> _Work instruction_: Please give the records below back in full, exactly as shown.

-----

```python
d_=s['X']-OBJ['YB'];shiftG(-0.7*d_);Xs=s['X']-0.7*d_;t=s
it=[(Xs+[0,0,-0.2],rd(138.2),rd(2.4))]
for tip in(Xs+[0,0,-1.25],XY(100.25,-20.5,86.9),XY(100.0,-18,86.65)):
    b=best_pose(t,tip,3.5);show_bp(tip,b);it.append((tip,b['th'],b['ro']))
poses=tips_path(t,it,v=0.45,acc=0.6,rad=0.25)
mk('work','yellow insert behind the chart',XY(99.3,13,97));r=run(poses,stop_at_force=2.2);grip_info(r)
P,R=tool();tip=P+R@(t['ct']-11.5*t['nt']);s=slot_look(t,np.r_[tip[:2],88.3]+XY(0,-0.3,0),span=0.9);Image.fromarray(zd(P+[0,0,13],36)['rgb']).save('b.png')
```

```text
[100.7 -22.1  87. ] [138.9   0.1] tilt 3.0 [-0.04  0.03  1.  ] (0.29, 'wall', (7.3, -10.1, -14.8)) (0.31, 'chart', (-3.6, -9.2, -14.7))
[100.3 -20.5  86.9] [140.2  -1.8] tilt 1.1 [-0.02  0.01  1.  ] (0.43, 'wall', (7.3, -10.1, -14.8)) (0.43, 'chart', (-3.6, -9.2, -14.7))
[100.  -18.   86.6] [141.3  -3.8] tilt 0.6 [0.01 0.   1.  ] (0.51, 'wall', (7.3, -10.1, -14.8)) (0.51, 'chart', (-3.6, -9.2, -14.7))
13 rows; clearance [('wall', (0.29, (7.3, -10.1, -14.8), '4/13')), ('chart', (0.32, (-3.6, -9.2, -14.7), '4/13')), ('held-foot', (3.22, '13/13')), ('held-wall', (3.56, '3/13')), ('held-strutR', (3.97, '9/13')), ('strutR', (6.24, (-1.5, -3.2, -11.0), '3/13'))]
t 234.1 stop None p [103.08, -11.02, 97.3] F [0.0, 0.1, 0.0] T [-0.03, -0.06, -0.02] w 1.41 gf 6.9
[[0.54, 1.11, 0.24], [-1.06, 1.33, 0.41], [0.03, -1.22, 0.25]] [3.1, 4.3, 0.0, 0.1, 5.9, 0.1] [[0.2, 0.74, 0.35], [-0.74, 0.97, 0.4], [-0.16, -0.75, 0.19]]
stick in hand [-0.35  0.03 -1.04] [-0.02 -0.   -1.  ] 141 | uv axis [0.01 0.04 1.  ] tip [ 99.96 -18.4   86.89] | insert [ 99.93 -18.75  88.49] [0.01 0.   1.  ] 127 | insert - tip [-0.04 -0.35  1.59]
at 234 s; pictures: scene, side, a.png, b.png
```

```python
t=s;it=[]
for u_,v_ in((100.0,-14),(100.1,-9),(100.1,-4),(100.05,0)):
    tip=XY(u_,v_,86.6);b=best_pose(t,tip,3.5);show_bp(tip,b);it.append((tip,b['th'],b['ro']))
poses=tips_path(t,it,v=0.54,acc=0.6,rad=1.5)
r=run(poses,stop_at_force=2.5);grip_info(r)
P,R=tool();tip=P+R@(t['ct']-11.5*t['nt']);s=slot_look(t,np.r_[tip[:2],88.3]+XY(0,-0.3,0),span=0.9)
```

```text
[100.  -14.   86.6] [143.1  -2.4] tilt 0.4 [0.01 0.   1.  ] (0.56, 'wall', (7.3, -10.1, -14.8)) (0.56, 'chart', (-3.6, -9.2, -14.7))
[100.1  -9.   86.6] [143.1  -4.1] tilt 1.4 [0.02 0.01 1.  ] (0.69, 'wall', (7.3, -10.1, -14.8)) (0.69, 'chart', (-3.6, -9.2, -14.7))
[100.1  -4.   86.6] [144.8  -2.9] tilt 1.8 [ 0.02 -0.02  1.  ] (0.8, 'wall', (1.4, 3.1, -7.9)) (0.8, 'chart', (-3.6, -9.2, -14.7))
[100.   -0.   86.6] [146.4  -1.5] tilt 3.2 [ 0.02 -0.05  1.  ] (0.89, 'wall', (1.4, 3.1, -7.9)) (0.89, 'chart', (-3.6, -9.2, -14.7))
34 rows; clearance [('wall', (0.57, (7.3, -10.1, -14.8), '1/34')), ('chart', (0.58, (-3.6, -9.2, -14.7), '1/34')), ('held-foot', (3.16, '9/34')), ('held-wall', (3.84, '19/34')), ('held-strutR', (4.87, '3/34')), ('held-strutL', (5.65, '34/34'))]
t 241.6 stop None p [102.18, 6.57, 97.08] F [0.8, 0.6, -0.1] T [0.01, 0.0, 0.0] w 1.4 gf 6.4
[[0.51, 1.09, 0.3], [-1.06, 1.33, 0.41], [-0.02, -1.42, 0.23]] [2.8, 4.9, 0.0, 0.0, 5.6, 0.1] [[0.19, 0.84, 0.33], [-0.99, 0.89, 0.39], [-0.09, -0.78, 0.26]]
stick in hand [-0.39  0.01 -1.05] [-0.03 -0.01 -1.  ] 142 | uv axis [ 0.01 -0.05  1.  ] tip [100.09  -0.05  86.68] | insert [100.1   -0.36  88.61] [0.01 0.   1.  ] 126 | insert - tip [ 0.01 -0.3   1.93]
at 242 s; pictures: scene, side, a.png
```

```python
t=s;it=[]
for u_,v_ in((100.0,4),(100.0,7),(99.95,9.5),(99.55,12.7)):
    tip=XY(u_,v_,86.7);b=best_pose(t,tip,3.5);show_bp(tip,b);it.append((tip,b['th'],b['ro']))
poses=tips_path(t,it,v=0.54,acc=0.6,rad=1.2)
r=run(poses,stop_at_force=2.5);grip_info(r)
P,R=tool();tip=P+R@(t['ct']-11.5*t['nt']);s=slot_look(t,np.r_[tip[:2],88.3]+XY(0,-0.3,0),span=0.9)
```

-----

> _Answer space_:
```python
d_=s['X']-OBJ['YB'];shiftG(-0.7*d_);Xs=s['X']-0.7*d_;t=s
it=[(Xs+[0,0,-0.2],rd(138.2),rd(2.4))]
for tip in(Xs+[0,0,-1.25],XY(100.25,-20.5,86.9),XY(100.0,-18,86.65)):
    b=best_pose(t,tip,3.5);show_bp(tip,b);it.append((tip,b['th'],b['ro']))
poses=tips_path(t,it,v=0.45,acc=0.6,rad=0.25)
mk('work','yellow insert behind the chart',XY(99.3,13,97));r=run(poses,stop_at_force=2.2);grip_info(r)
P,R=tool();tip=P+R@(t['ct']-11.5*t['nt']);s=slot_look(t,np.r_[tip[:2],88.3]+XY(0,-0.3,0),span=0.9);Image.fromarray(zd(P+[0,0,13],36)['rgb']).save('b.png')
```

```text
[100.7 -22.1  87. ] [138.9   0.1] tilt 3.0 [-0.04  0.03  1.  ] (0.29, 'wall', (7.3, -10.1, -14.8)) (0.31, 'chart', (-3.6, -9.2, -14.7))
[100.3 -20.5  86.9] [140.2  -1.8] tilt 1.1 [-0.02  0.01  1.  ] (0.43, 'wall', (7.3, -10.1, -14.8)) (0.43, 'chart', (-3.6, -9.2, -14.7))
[100.  -18.   86.6] [141.3  -3.8] tilt 0.6 [0.01 0.   1.  ] (0.51, 'wall', (7.3, -10.1, -14.8)) (0.51, 'chart', (-3.6, -9.2, -14.7))
13 rows; clearance [('wall', (0.29, (7.3, -10.1, -14.8), '4/13')), ('chart', (0.32, (-3.6, -9.2, -14.7), '4/13')), ('held-foot', (3.22, '13/13')), ('held-wall', (3.56, '3/13')), ('held-strutR', (3.97, '9/13')), ('strutR', (6.24, (-1.5, -3.2, -11.0), '3/13'))]
t 234.1 stop None p [103.08, -11.02, 97.3] F [0.0, 0.1, 0.0] T [-0.03, -0.06, -0.02] w 1.41 gf 6.9
[[0.54, 1.11, 0.24], [-1.06, 1.33, 0.41], [0.03, -1.22, 0.25]] [3.1, 4.3, 0.0, 0.1, 5.9, 0.1] [[0.2, 0.74, 0.35], [-0.74, 0.97, 0.4], [-0.16, -0.75, 0.19]]
stick in hand [-0.35  0.03 -1.04] [-0.02 -0.   -1.  ] 141 | uv axis [0.01 0.04 1.  ] tip [ 99.96 -18.4   86.89] | insert [ 99.93 -18.75  88.49] [0.01 0.   1.  ] 127 | insert - tip [-0.04 -0.35  1.59]
at 234 s; pictures: scene, side, a.png, b.png
```

```python
t=s;it=[]
for u_,v_ in((100.0,-14),(100.1,-9),(100.1,-4),(100.05,0)):
    tip=XY(u_,v_,86.6);b=best_pose(t,tip,3.5);show_bp(tip,b);it.append((tip,b['th'],b['ro']))
poses=tips_path(t,it,v=0.54,acc=0.6,rad=1.5)
r=run(poses,stop_at_force=2.5);grip_info(r)
P,R=tool();tip=P+R@(t['ct']-11.5*t['nt']);s=slot_look(t,np.r_[tip[:2],88.3]+XY(0,-0.3,0),span=0.9)
```

```text
[100.  -14.   86.6] [143.1  -2.4] tilt 0.4 [0.01 0.   1.  ] (0.56, 'wall', (7.3, -10.1, -14.8)) (0.56, 'chart', (-3.6, -9.2, -14.7))
[100.1  -9.   86.6] [143.1  -4.1] tilt 1.4 [0.02 0.01 1.  ] (0.69, 'wall', (7.3, -10.1, -14.8)) (0.69, 'chart', (-3.6, -9.2, -14.7))
[100.1  -4.   86.6] [144.8  -2.9] tilt 1.8 [ 0.02 -0.02  1.  ] (0.8, 'wall', (1.4, 3.1, -7.9)) (0.8, 'chart', (-3.6, -9.2, -14.7))
[100.   -0.   86.6] [146.4  -1.5] tilt 3.2 [ 0.02 -0.05  1.  ] (0.89, 'wall', (1.4, 3.1, -7.9)) (0.89, 'chart', (-3.6, -9.2, -14.7))
34 rows; clearance [('wall', (0.57, (7.3, -10.1, -14.8), '1/34')), ('chart', (0.58, (-3.6, -9.2, -14.7), '1/34')), ('held-foot', (3.16, '9/34')), ('held-wall', (3.84, '19/34')), ('held-strutR', (4.87, '3/34')), ('held-strutL', (5.65, '34/34'))]
t 241.6 stop None p [102.18, 6.57, 97.08] F [0.8, 0.6, -0.1] T [0.01, 0.0, 0.0] w 1.4 gf 6.4
[[0.51, 1.09, 0.3], [-1.06, 1.33, 0.41], [-0.02, -1.42, 0.23]] [2.8, 4.9, 0.0, 0.0, 5.6, 0.1] [[0.19, 0.84, 0.33], [-0.99, 0.89, 0.39], [-0.09, -0.78, 0.26]]
stick in hand [-0.39  0.01 -1.05] [-0.03 -0.01 -1.  ] 142 | uv axis [ 0.01 -0.05  1.  ] tip [100.09  -0.05  86.68] | insert [100.1   -0.36  88.61] [0.01 0.   1.  ] 126 | insert - tip [ 0.01 -0.3   1.93]
at 242 s; pictures: scene, side, a.png
```

```python
t=s;it=[]
for u_,v_ in((100.0,4),(100.0,7),(99.95,9.5),(99.55,12.7)):
    tip=XY(u_,v_,86.7);b=best_pose(t,tip,3.5);show_bp(tip,b);it.append((tip,b['th'],b['ro']))
poses=tips_path(t,it,v=0.54,acc=0.6,rad=1.2)
r=run(poses,stop_at_force=2.5);grip_info(r)
P,R=tool();tip=P+R@(t['ct']-11.5*t['nt']);s=slot_look(t,np.r_[tip[:2],88.3]+XY(0,-0.3,0),span=0.9)
```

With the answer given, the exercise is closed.